Dans ses réussites comme dans ses échecs (au hasard Mission : Impossible 2, Vanilla Sky ou Night & Day), Tom Cruise avait jusqu’ici toujours tenté de canaliser la vision d'un réalisateur fort, afin de servir à la fois son égo démesuré et sa passion sincère pour le Septième Art. L'artiste s'était en d’autres termes improvisé producteur par pure nécessité, ses méthodes de control freak n’empêchant pas de sérieuses prises de risques. La Momie est dès lors une anomalie totale dans une carrière autrefois cohérente, puisque Cruise a accepté de collaborer non pas avec un cinéaste en particulier, mais avec un studio et ses actionnaires, tel un prestataire de luxe. On ignore encore comment un tel contrat a pu être validé, au regard d’une filmographie comptant des chefs-d’œuvre de Martin Scorsese, Neil Jordan, Oliver Stone, Michael Mann, Brian De Palma ou Steven Spielberg, mais il y a fort à parier que l'abandon des Montagnes hallucinées, la grande fresque horrifique qu'il devait tourner avec Guillermo Del Toro, lui ait laissé un amer goût d'inachevé.
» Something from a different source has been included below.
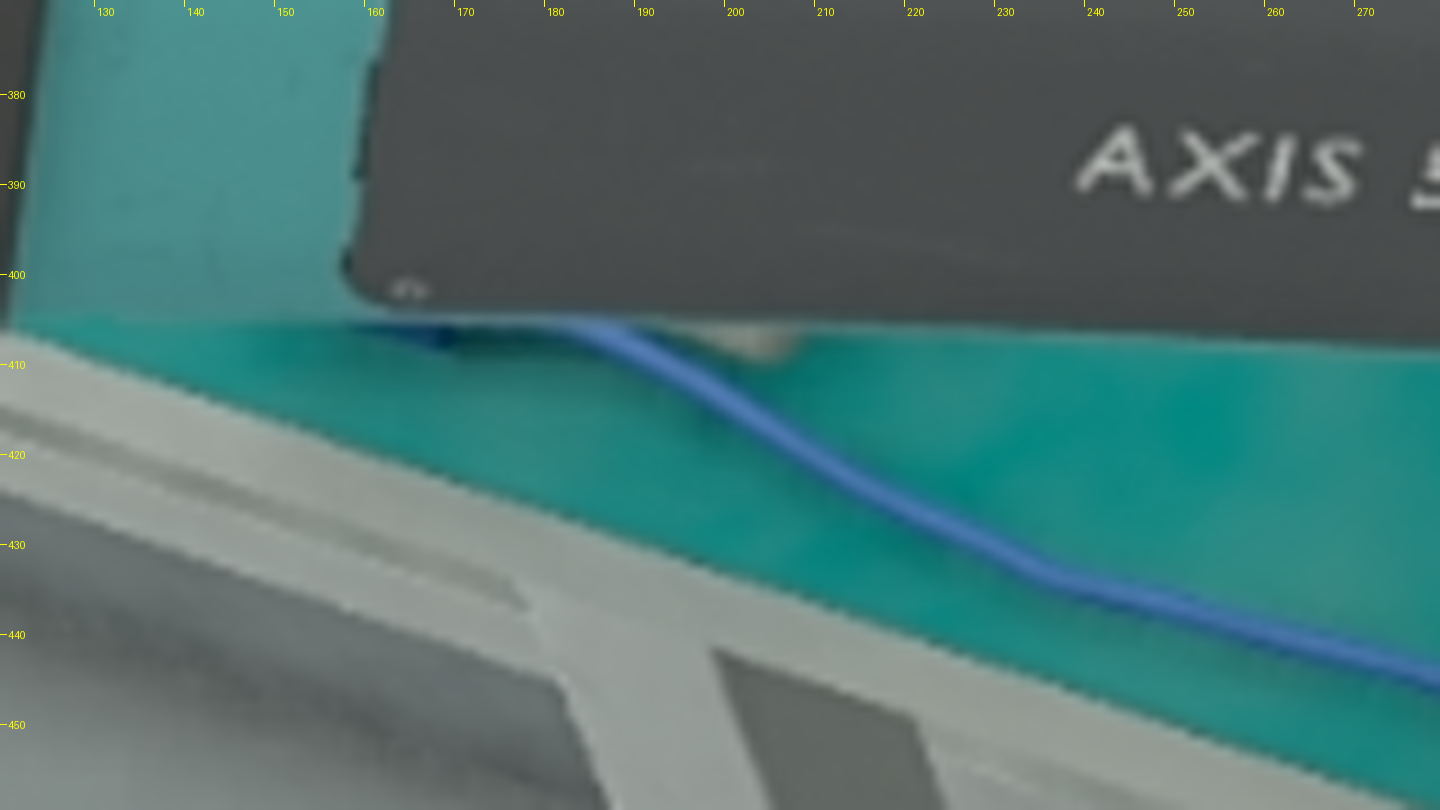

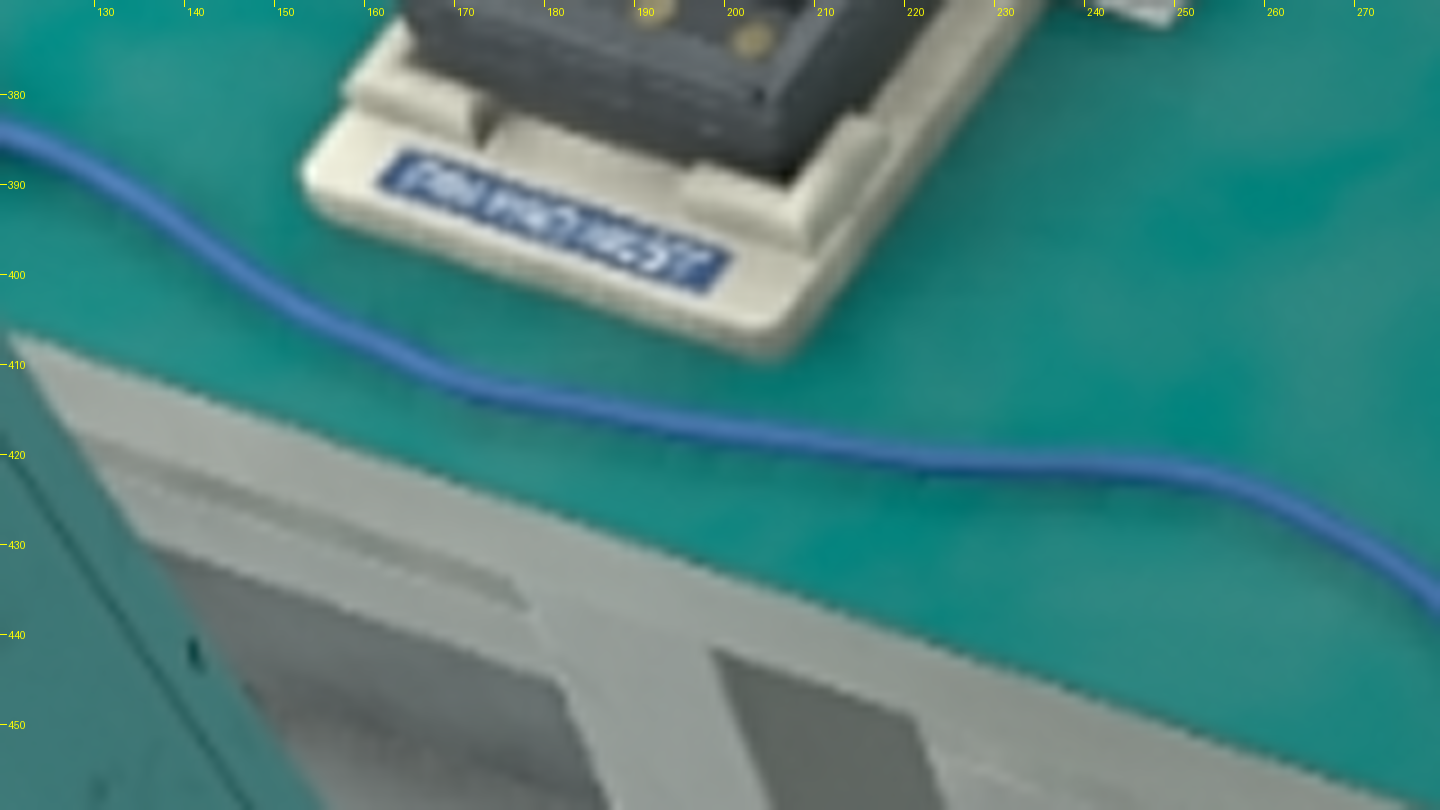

On aurait préféré que la frustration ne le pousse pas à se fourvoyer dans un projet aussi foutraque, bricolé à coups de mémos agressifs et de brainstormings prestigieux (Christopher McQuarrie, David Koepp et Jenny Lumet, fille de Sidney, ont tous contribué dans leur coin au scénario !) pour mettre sur pied un nouveau multivers horriblement artificiel. Co-producteur, co-auteur et réalisateur de la chose, Alex Kurtzman (Transformers, The Amazing Spider-Man : Le Destin d'un héros) prouve qu'il est l'un des pantins les plus serviles du système hollywoodien actuel, et sa nomination à la tête d’une des franchises les plus importantes d’Universal – qui a tout de même changé son logo pour l’occasion – n’est pas pour nous rassurer quant à l’avenir de l’« industrie », comme il convient désormais de la nommer.